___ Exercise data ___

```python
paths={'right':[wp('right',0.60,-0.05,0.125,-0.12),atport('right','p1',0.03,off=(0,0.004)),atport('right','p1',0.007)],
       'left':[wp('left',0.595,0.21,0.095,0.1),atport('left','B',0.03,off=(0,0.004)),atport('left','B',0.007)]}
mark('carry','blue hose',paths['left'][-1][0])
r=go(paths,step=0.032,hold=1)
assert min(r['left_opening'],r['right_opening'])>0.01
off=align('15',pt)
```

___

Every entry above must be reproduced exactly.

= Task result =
```python
paths={'right':[wp('right',0.60,-0.05,0.125,-0.12),atport('right','p1',0.03,off=(0,0.004)),atport('right','p1',0.007)],
       'left':[wp('left',0.595,0.21,0.095,0.1),atport('left','B',0.03,off=(0,0.004)),atport('left','B',0.007)]}
mark('carry','blue hose',paths['left'][-1][0])
r=go(paths,step=0.032,hold=1)
assert min(r['left_opening'],r['right_opening'])>0.01
off=align('15',pt)
```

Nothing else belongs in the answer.